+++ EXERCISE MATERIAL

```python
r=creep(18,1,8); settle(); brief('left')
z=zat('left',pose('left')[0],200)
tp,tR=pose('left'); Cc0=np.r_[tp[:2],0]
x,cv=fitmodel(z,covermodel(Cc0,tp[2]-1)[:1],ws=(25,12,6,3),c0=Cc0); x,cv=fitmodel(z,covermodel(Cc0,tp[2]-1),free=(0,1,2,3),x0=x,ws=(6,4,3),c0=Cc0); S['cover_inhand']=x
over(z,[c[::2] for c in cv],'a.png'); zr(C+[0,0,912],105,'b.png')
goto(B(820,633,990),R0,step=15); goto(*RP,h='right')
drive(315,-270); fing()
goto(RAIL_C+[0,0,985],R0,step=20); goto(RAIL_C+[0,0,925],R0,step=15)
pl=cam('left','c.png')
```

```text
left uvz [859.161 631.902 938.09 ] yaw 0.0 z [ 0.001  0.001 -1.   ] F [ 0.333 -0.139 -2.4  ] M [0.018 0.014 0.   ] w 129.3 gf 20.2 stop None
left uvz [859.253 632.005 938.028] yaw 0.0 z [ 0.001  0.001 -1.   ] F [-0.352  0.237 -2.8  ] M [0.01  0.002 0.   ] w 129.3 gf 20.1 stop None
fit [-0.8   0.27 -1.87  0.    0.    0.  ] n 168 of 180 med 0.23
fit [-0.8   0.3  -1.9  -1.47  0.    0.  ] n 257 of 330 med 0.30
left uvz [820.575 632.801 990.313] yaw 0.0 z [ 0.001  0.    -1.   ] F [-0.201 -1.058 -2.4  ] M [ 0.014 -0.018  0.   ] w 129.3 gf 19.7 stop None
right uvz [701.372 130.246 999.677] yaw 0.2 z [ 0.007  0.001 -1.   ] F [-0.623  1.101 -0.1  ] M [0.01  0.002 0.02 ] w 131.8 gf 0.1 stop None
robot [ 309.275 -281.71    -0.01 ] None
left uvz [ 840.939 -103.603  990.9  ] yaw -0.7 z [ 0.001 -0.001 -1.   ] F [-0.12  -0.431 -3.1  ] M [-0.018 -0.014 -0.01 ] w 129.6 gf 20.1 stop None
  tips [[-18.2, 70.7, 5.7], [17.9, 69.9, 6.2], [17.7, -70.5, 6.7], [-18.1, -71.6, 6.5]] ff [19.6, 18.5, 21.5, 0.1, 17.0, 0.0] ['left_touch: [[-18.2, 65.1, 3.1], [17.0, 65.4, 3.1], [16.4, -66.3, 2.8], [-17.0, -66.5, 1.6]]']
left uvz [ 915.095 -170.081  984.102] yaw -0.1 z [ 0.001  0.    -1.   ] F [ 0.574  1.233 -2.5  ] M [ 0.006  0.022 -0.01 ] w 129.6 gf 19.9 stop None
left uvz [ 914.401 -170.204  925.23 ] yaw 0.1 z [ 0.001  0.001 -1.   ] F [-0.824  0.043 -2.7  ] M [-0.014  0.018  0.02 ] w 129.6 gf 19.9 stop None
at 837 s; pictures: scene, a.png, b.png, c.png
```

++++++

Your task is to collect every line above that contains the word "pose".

z=zat('left',pose('left')[0],200)
tp,tR=pose('left'); Cc0=np.r_[tp[:2],0]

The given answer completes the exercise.